Communicating retry guidance in tool descriptions
LLM clients that receive an isError: true response may decide to retry on their own without consulting your retry-after hint. Guide the model explicitly in the tool description:
server.setRequestHandler(ListToolsRequestSchema, async () => ({
tools: [
{
name: 'search_documents',
description: [
'Search documents by keyword. Returns matching document excerpts.',
'If this tool returns an error with "error":"rate_limited", wait for the',
'number of milliseconds specified in "retry_after_ms" before calling again.',
'Do not retry more than 3 times.',
].join(' '),
inputSchema: { /* ... */ },
},
],
}));
This is belt-and-suspenders guidance: your retry wrapper in the calling code handles most retries automatically, but the model description prevents the model itself from hammering the tool in a loop when the wrapper isn't in place.
Related questions
How does MCP handle retry differently from HTTP 429?
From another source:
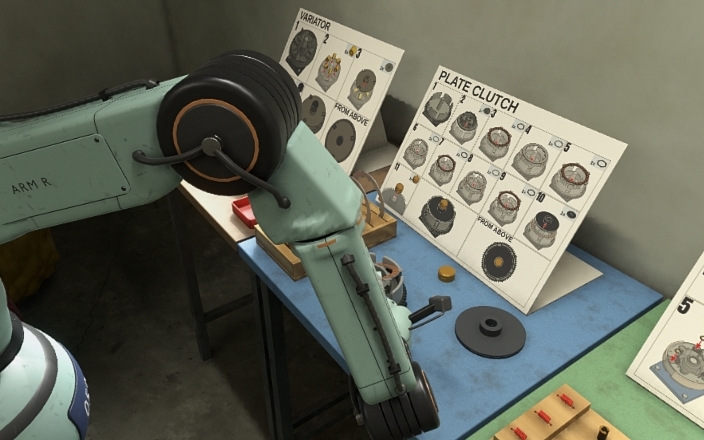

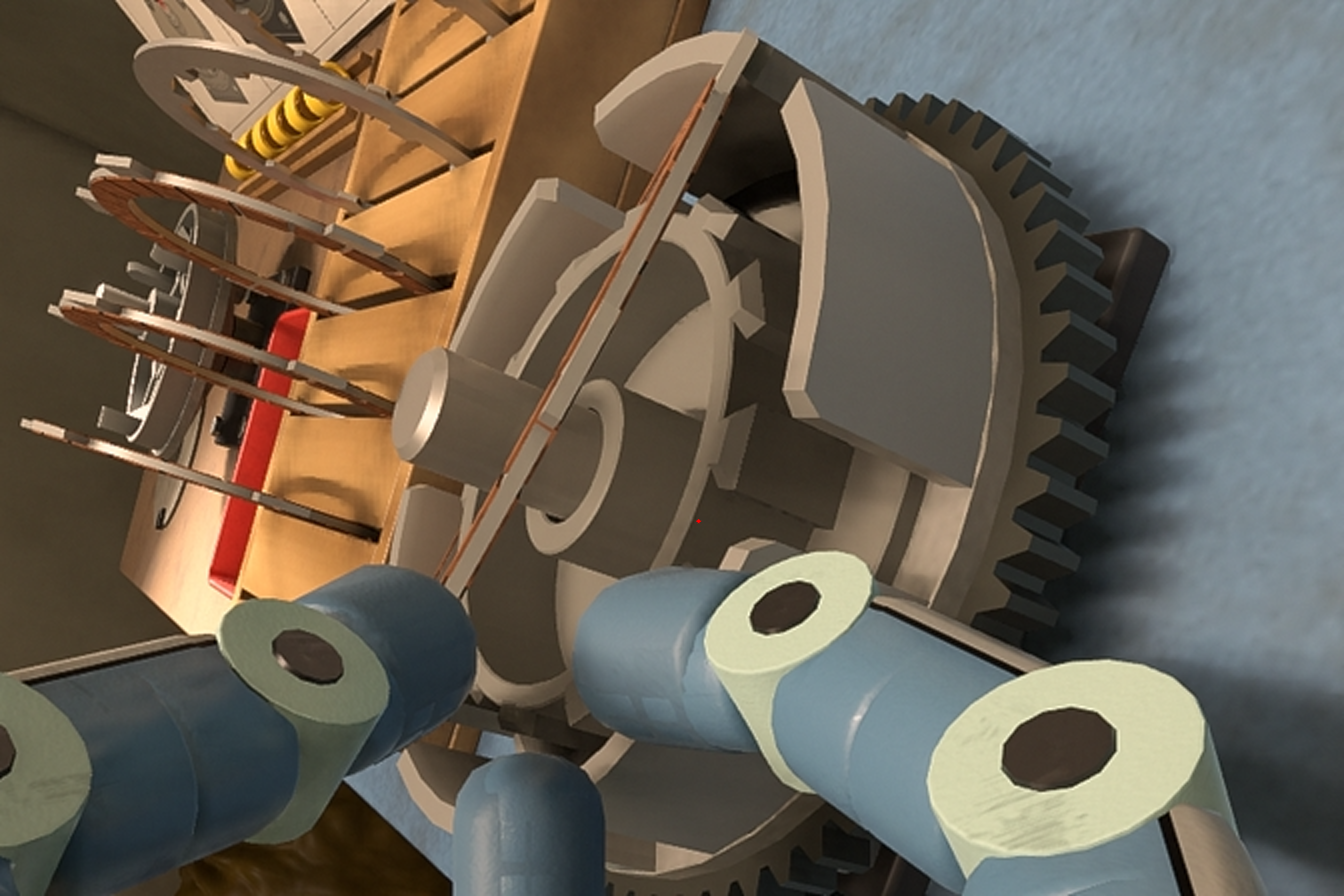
HTTP 429 Too Many Requests has a standard Retry-After header that clients can parse. MCP tool errors have no equivalent standard field — the isError: true flag only signals that the call failed, not why or when to retry. You must encode retry guidance in your content[].text JSON payload and document your convention so callers can parse it. This is why a consistent error structure (always JSON, always with error, retryable, and retry_after_ms fields) is important — it lets any caller consume your hints without server-specific logic.
Should I retry on all isError: true responses?
No. isError: true covers both permanent errors (invalid arguments, resource not found, permission denied) and transient errors (rate limit, server overload, upstream timeout). Retrying on a permanent error wastes calls and delays the caller from surfacing the error to the user. Always inspect the error field in the payload. Only retry when retryable: true is explicitly set, or when the error type is in your known-retryable list.
What cap should I use for max backoff?
30 seconds is a reasonable default for interactive MCP use. For background agent tasks, you might cap at 2–5 minutes. Set the cap based on user experience expectations: an interactive user waiting >30 seconds for a tool retry will perceive the system as broken. For a background ETL agent, a 5-minute cap is fine. Always pair the cap with a maximum attempt count (5–10 attempts) so the caller eventually gives up and surfaces the error rather than retrying indefinitely.
How do I test that my backoff implementation is correct?
Write a test that simulates a rate-limited server returning retry_after_ms: 500 on the first two calls and success on the third. Assert that the caller waited at least 500ms between each failed call and eventually received the successful result. Also test the max-attempts path: a server that always returns rate-limit errors should cause the caller to give up after maxAttempts retries, not loop forever. Use vi.useFakeTimers() in Vitest or jest.useFakeTimers() in Jest to speed up the test without sleeping.